Our Impatience Accelerates Our Mistakes

In the days before social media, you would watch the news on TV, and if a story broke that angered you, you could yell at the TV, but that was all you could immediately do. Now, those screams at the TV, in the form of tweets and posts, are aggregated in real time, and quickly affect the coverage. When a scandal breaks, there is no time to take a calm and collected view of events. SOMETHING HAS TO BE DONE NOW.

The nice part of the old “yelling at the TV” model was that you got the catharsis of screaming, but nobody, except maybe your family, saw you. By the time you got to the water cooler at the office the next day, you had more information and time to develop a well-considered reaction to events. Now, public opinion in the moments after news breaks is changing the very nature of coverage in ways that confirm biases more than they inform.

In The Weekly Standard, Andrew Ferguson makes a compelling case that just this kind of cart leading the horse occurred for a recent New York Times story. The Times had profiled a neo-Nazi in the Midwest and focused on how normal he seemed, aside from his atrocious political beliefs. Outrage ensued, as social media insisted that the Grey Lady was normalizing Nazis. By the end of the day, the Times had apologized for running the story.

The next day, thankfully, the Times’ executive editor, Dean Baquet, rebuked the apology and the outrage, rightfully calling it all ridiculous. But had the damage already been done? Will there now be a chilling effect regarding such pieces, not only at the Times, but across media? It is a very real danger, rooted in the impetuous impatience of news outlets and their audience.

A Certain Kind of News Story that Offers Hope

It may be that technology has cast this insta-take nature of news in digital stone. It may be that the medium will continue to control the message in this dangerous way. But there are signs of hope. The news media has begun to do a better job of waiting for facts and not running wild with speculation for one type of incident.

When acts of terror or mass shootings occur, it is now normal and common for outlets, journalists, and social media accounts to insist that we wait for facts. We have learned the lesson in these cases, that information gleaned in the early hours is often a cacophony of mixed messages that do not tell an accurate story. To use CNN’s favorite analogy, just because something is red and has seeds doesn’t make it an apple.

There is a reason the media has a more clear-eyed and cautious approach to these incidents. They are, at least initially, generally non-partisan events. Yes, in cases of Islamic terror conservatives eventually talk about immigration, and in cases of domestic, non-Islamic shootings progressives eventually jump on gun control. But the killer, the main actor in the story, is rarely associated with either party. Unlike Moore or Franken, the killers are condemned immediately, by all sides, without equivocation. Patience is urged in understanding the full ramifications of the story.
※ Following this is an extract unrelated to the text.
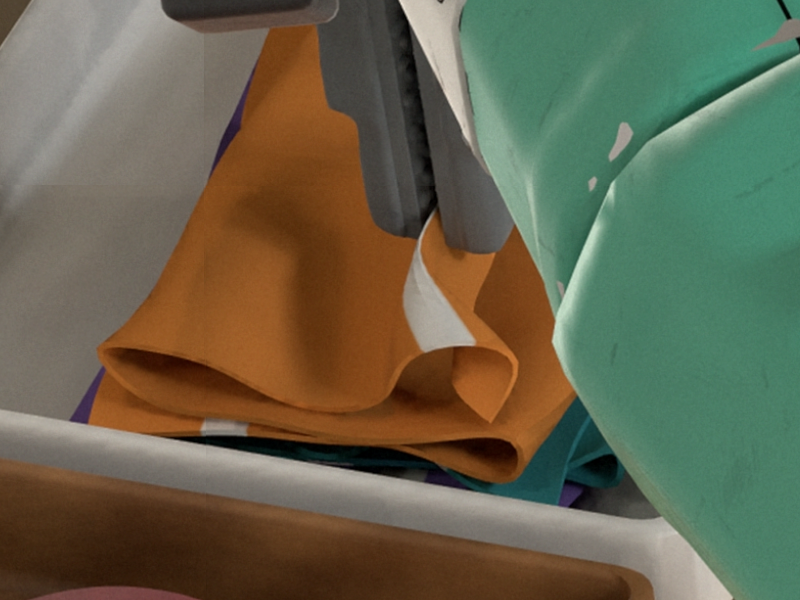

We can learn from the handling of these tragedies, and try to apply the wait and see rule to our own reporting and rhetoric. Human nature will always pull us towards condemning those we oppose and protecting those we respect, but we can be aware of that, and try to work against it.

In the current political moment, such efforts are very important. We all want to be the first, the wittiest, the most cutting. That applies not just to journalists, but everyone on social media. If we ask ourselves the simple question, “How would I react if this story were about someone I support?” we stand a good chance of correcting the kneejerk reactions listed above.

We can still have hot takes and jokes and memes and merriment, but we can slow the roll a bit. Not everything needs to be reacted to in the first 10 minutes. Give it a try; take a breath. We might just get a better national dialogue out of it.